Sábado al mediodía, invierno de 1996.
Nos bajamos del colectivo 135 en Alvarez Jonte y Benito Juárez y caminamos cuatro cuadras hasta la casa de mis viejos. En esas cuatro cuadras, sin saberlo, tomamos decisiones que marcarían nuestras vidas.
Llevábamos con Marta un año y medio de casados y la idea de tener un hijo andaba dando vueltas. Ella tenía una visión algo idealizada de su futura maternidad, la presentaba como una especie de trámite que no traería demasiados cambios en nuestras actividades. Yo, como su antítesis, intentaba estirar los plazos presentando todo como una tragedia llena de problemas y sacrificios.

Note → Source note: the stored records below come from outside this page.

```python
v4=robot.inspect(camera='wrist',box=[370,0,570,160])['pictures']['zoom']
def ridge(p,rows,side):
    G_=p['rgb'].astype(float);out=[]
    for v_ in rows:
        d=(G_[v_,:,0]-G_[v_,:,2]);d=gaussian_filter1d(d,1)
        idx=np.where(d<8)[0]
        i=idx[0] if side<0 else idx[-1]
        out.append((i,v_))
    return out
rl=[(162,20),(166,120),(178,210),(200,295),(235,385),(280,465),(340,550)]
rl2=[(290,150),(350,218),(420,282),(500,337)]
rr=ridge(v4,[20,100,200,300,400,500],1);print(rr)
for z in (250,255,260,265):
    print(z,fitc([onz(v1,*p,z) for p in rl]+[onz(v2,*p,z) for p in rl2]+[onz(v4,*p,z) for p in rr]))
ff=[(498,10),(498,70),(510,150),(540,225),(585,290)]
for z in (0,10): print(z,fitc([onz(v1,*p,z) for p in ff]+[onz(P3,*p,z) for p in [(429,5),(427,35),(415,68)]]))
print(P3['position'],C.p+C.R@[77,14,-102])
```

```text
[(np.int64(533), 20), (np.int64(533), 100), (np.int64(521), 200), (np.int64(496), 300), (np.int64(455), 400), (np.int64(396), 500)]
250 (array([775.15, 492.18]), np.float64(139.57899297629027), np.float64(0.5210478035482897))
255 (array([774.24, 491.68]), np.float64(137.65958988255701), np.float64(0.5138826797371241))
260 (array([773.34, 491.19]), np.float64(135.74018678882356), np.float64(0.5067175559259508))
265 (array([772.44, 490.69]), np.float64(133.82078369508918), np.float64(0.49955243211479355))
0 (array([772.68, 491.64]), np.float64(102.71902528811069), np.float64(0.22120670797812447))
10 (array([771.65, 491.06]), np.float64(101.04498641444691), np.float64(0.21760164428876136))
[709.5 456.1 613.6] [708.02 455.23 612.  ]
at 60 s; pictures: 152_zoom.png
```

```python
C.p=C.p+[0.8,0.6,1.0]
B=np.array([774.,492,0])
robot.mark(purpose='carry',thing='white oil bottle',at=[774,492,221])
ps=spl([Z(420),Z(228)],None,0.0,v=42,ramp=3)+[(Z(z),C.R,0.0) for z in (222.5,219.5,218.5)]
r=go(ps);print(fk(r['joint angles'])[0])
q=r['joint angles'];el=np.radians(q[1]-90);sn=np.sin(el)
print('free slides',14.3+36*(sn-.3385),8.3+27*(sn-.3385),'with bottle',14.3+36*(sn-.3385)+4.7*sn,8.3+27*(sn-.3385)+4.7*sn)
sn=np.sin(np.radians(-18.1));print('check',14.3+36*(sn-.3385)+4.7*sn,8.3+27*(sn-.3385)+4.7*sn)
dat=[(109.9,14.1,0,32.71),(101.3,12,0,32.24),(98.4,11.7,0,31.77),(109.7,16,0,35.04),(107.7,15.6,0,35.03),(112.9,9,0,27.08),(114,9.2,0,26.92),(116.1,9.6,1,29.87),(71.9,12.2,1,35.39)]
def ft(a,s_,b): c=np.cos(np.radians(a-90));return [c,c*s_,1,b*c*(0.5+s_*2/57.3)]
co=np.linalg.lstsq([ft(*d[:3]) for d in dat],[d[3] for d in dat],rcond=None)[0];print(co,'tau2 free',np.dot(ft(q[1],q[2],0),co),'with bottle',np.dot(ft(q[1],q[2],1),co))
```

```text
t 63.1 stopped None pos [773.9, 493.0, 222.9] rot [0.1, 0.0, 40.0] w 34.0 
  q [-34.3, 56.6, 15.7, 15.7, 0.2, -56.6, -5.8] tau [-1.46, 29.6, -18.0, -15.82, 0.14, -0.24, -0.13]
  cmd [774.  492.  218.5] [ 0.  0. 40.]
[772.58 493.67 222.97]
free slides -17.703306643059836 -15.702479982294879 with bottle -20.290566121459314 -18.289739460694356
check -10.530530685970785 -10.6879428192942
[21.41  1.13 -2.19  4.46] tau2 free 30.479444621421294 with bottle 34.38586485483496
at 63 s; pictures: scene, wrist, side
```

—No es tan fácil como decís, ¿sabés el quilombo en el que se transforma una casa?, —insistí.
—¿Y vos cómo te imaginas ese quilombo?, —me desafió.
—Imaginate que vos estás estudiando, y de repente tenés alrededor a dos chicos a los gritos, diciendo «¡Mamá, Mamá, Sebastián me está molestando!», y vos teniendo que interrumpir todo para reprenderlos: «¡Sebastián, dejá de molestar a tu hermana!».
Lo que quise describir como un infierno, me pareció exactamente el lugar donde quería vivir.
—¿Así que se va a llamar Sebastián?, —resolvió Marta.